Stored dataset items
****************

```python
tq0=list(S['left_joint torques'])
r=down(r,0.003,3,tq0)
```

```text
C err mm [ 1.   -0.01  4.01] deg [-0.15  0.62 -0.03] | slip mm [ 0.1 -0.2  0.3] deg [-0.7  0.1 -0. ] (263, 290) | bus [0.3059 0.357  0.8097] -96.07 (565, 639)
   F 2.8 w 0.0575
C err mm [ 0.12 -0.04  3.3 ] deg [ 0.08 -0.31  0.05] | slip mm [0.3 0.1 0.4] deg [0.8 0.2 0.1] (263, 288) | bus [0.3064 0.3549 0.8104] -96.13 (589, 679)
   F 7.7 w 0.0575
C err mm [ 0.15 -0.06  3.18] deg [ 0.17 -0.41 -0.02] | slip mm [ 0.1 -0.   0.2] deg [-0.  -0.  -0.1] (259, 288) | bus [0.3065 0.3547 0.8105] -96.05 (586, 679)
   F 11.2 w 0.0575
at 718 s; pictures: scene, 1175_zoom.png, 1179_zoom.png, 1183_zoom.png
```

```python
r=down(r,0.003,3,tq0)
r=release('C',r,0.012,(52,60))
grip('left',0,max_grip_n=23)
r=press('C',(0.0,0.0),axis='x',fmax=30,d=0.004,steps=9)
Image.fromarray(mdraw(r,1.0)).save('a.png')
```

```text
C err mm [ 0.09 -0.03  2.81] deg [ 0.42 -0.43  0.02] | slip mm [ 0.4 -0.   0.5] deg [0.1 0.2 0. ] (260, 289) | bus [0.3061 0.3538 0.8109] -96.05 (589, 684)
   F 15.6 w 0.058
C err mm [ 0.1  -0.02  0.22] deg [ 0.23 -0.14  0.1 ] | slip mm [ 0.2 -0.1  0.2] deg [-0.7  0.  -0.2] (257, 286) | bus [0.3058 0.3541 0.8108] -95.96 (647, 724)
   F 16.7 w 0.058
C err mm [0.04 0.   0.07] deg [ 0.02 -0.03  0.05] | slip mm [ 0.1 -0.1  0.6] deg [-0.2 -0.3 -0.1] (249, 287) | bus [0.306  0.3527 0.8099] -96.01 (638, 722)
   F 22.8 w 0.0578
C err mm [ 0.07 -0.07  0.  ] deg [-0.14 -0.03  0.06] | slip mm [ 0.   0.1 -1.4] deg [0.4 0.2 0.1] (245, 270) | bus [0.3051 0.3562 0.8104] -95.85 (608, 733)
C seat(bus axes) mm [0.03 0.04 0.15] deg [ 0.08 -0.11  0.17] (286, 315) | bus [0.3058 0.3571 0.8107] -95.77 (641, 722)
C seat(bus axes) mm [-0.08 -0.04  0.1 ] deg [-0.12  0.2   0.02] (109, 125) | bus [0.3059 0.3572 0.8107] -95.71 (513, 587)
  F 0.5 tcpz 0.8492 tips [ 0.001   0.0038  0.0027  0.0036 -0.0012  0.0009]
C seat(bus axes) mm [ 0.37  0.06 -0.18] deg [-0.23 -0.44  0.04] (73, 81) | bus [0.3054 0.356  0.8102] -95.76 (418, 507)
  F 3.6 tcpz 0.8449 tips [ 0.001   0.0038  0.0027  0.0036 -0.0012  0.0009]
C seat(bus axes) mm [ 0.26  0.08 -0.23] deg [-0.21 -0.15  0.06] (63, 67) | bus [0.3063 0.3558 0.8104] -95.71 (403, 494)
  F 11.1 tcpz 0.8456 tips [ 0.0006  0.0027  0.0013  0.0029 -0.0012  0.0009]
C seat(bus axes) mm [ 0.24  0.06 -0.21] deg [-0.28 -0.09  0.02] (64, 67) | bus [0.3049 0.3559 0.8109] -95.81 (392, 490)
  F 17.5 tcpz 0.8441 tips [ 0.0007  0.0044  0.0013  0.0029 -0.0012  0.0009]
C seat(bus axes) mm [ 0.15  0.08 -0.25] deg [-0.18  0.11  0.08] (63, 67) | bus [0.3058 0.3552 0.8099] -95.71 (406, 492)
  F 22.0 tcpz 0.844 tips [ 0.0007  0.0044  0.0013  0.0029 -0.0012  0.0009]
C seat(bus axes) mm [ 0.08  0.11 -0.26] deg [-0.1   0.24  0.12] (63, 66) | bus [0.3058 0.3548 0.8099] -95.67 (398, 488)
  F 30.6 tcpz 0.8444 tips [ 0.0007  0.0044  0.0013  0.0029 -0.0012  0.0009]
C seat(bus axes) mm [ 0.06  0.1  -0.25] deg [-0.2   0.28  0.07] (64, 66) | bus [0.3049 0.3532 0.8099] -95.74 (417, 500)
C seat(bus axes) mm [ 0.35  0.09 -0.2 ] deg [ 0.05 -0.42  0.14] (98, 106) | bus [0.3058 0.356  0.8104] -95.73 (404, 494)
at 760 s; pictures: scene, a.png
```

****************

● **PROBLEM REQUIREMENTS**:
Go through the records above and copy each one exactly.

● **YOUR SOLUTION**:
```python
tq0=list(S['left_joint torques'])
r=down(r,0.003,3,tq0)
```

```text
C err mm [ 1.   -0.01  4.01] deg [-0.15  0.62 -0.03] | slip mm [ 0.1 -0.2  0.3] deg [-0.7  0.1 -0. ] (263, 290) | bus [0.3059 0.357  0.8097] -96.07 (565, 639)
   F 2.8 w 0.0575
C err mm [ 0.12 -0.04  3.3 ] deg [ 0.08 -0.31  0.05] | slip mm [0.3 0.1 0.4] deg [0.8 0.2 0.1] (263, 288) | bus [0.3064 0.3549 0.8104] -96.13 (589, 679)
   F 7.7 w 0.0575
C err mm [ 0.15 -0.06  3.18] deg [ 0.17 -0.41 -0.02] | slip mm [ 0.1 -0.   0.2] deg [-0.  -0.  -0.1] (259, 288) | bus [0.3065 0.3547 0.8105] -96.05 (586, 679)
   F 11.2 w 0.0575
at 718 s; pictures: scene, 1175_zoom.png, 1179_zoom.png, 1183_zoom.png
```

```python
r=down(r,0.003,3,tq0)
r=release('C',r,0.012,(52,60))
grip('left',0,max_grip_n=23)
r=press('C',(0.0,0.0),axis='x',fmax=30,d=0.004,steps=9)
Image.fromarray(mdraw(r,1.0)).save('a.png')
```

```text
C err mm [ 0.09 -0.03  2.81] deg [ 0.42 -0.43  0.02] | slip mm [ 0.4 -0.   0.5] deg [0.1 0.2 0. ] (260, 289) | bus [0.3061 0.3538 0.8109] -96.05 (589, 684)
   F 15.6 w 0.058
C err mm [ 0.1  -0.02  0.22] deg [ 0.23 -0.14  0.1 ] | slip mm [ 0.2 -0.1  0.2] deg [-0.7  0.  -0.2] (257, 286) | bus [0.3058 0.3541 0.8108] -95.96 (647, 724)
   F 16.7 w 0.058
C err mm [0.04 0.   0.07] deg [ 0.02 -0.03  0.05] | slip mm [ 0.1 -0.1  0.6] deg [-0.2 -0.3 -0.1] (249, 287) | bus [0.306  0.3527 0.8099] -96.01 (638, 722)
   F 22.8 w 0.0578
C err mm [ 0.07 -0.07  0.  ] deg [-0.14 -0.03  0.06] | slip mm [ 0.   0.1 -1.4] deg [0.4 0.2 0.1] (245, 270) | bus [0.3051 0.3562 0.8104] -95.85 (608, 733)
C seat(bus axes) mm [0.03 0.04 0.15] deg [ 0.08 -0.11  0.17] (286, 315) | bus [0.3058 0.3571 0.8107] -95.77 (641, 722)
C seat(bus axes) mm [-0.08 -0.04  0.1 ] deg [-0.12  0.2   0.02] (109, 125) | bus [0.3059 0.3572 0.8107] -95.71 (513, 587)
  F 0.5 tcpz 0.8492 tips [ 0.001   0.0038  0.0027  0.0036 -0.0012  0.0009]
C seat(bus axes) mm [ 0.37  0.06 -0.18] deg [-0.23 -0.44  0.04] (73, 81) | bus [0.3054 0.356  0.8102] -95.76 (418, 507)
  F 3.6 tcpz 0.8449 tips [ 0.001   0.0038  0.0027  0.0036 -0.0012  0.0009]
C seat(bus axes) mm [ 0.26  0.08 -0.23] deg [-0.21 -0.15  0.06] (63, 67) | bus [0.3063 0.3558 0.8104] -95.71 (403, 494)
  F 11.1 tcpz 0.8456 tips [ 0.0006  0.0027  0.0013  0.0029 -0.0012  0.0009]
C seat(bus axes) mm [ 0.24  0.06 -0.21] deg [-0.28 -0.09  0.02] (64, 67) | bus [0.3049 0.3559 0.8109] -95.81 (392, 490)
  F 17.5 tcpz 0.8441 tips [ 0.0007  0.0044  0.0013  0.0029 -0.0012  0.0009]
C seat(bus axes) mm [ 0.15  0.08 -0.25] deg [-0.18  0.11  0.08] (63, 67) | bus [0.3058 0.3552 0.8099] -95.71 (406, 492)
  F 22.0 tcpz 0.844 tips [ 0.0007  0.0044  0.0013  0.0029 -0.0012  0.0009]
C seat(bus axes) mm [ 0.08  0.11 -0.26] deg [-0.1   0.24  0.12] (63, 66) | bus [0.3058 0.3548 0.8099] -95.67 (398, 488)
  F 30.6 tcpz 0.8444 tips [ 0.0007  0.0044  0.0013  0.0029 -0.0012  0.0009]
C seat(bus axes) mm [ 0.06  0.1  -0.25] deg [-0.2   0.28  0.07] (64, 66) | bus [0.3049 0.3532 0.8099] -95.74 (417, 500)
C seat(bus axes) mm [ 0.35  0.09 -0.2 ] deg [ 0.05 -0.42  0.14] (98, 106) | bus [0.3058 0.356  0.8104] -95.73 (404, 494)
at 760 s; pictures: scene, a.png
```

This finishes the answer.